- Born: August 19, 1926 Guarambaré, Central, Paraguay
- Died: April 14, 2006 (aged 79)
- Occupations: Composer; harpist;

= Luis Bordón =

Paraguayan composer

Luis Bordón (1926-2006) was a Paraguayan composer and interpreter of the Paraguayan harp.

== Early life and career ==

Luis Bordón was born in the city of Guarambaré, Paraguay on August 19, 1926, and from a very early age he showed interest towards the art of musical performance, supported and promoted by his father.

He began his studies with the Paraguayan harp and soon after developed a delicate and particular style which was "impossible to be imitated by anyone," according to comments from people who heard him play.

Since 1950 and for several years he joined the orchestra of Julián Rejala, a Paraguayan folk music band, which conducted tours around the country and then to the neighbouring country of Brazil, highlighting his participation in the group as the leading musician.

Interpreter of the Paraguayan harp, along with his colleagues Félix Pérez Cardozo, Digno García, Albino Quiñónez, Cristino Báez Monges and others.

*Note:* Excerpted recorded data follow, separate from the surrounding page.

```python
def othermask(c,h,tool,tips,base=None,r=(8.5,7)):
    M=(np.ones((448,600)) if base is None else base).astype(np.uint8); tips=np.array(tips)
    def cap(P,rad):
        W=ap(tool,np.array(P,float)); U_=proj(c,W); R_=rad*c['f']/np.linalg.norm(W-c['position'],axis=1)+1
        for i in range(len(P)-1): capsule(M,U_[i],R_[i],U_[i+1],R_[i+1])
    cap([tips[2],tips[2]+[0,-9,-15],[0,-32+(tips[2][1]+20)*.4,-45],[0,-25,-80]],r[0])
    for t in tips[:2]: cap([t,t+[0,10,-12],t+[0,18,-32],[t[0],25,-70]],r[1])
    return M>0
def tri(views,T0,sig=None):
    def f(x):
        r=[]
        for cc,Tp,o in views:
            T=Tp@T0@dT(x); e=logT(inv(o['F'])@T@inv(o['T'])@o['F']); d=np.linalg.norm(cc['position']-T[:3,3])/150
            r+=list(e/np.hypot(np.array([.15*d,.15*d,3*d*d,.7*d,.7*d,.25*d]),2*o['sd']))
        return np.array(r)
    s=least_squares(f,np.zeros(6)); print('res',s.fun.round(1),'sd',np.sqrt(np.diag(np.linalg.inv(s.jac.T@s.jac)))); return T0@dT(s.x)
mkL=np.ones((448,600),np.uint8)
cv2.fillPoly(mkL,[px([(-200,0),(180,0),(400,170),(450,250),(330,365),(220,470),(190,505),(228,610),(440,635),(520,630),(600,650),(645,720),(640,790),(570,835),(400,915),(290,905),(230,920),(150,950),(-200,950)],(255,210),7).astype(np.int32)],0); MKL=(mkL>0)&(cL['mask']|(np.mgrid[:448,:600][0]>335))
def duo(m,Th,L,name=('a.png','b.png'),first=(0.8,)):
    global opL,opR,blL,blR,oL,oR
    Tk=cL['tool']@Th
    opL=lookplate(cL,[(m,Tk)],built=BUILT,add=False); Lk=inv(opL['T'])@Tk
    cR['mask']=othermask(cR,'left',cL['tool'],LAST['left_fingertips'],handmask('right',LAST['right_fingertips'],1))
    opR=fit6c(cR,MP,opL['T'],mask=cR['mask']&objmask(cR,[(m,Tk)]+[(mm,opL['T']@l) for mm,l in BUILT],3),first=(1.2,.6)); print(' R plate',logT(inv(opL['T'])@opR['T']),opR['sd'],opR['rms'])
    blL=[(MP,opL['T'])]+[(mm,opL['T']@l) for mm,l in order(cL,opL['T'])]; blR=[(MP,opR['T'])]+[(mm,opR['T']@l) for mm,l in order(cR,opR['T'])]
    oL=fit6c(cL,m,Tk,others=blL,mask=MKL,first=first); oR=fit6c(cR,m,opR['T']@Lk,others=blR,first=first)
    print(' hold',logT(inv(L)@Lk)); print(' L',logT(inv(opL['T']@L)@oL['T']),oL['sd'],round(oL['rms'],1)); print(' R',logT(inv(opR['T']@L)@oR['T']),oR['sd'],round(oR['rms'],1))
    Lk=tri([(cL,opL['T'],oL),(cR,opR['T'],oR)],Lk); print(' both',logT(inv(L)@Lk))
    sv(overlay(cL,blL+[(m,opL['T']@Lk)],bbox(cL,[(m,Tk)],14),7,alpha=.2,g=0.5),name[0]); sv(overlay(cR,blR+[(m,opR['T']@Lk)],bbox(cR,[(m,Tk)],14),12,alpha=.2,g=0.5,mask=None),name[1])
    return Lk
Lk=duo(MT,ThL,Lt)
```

He settled with his art for a long time in Brazil where he developed most of his career, being considered in the decades of the '70s and '80s as an artist of greater success in presentations and record sales throughout Brazil. In the neighboring country, he recorded 34 albums, won 8 gold discs, broadcast compositions for Paraguayan harp and popularized the instrument's repertoire which expanded to all kinds of music.

His compositions have won widespread popularity and are constantly played at various points of the globe. 'Indian Harp" was the name this instrument (harp) received because it was played by several national interpreters. But with the arrival of Luis Bordón, who made other sounds achievements applying innovative techniques, it was renamed to Paraguayan harp.

Bordón dissociated from the band to further improve his technique as a soloist. He entered the field of recording records in 1959, when he produced his first job in LP, called "Paraguayan harp in Hi Fi" (Paraguayan harp in High Fidelity). This material very soon became an international success. The success was such that it led to him launching other discs, successively, adding so far 32 volumes, not taking into account the countless discs recorded on 78 and 45 rotations.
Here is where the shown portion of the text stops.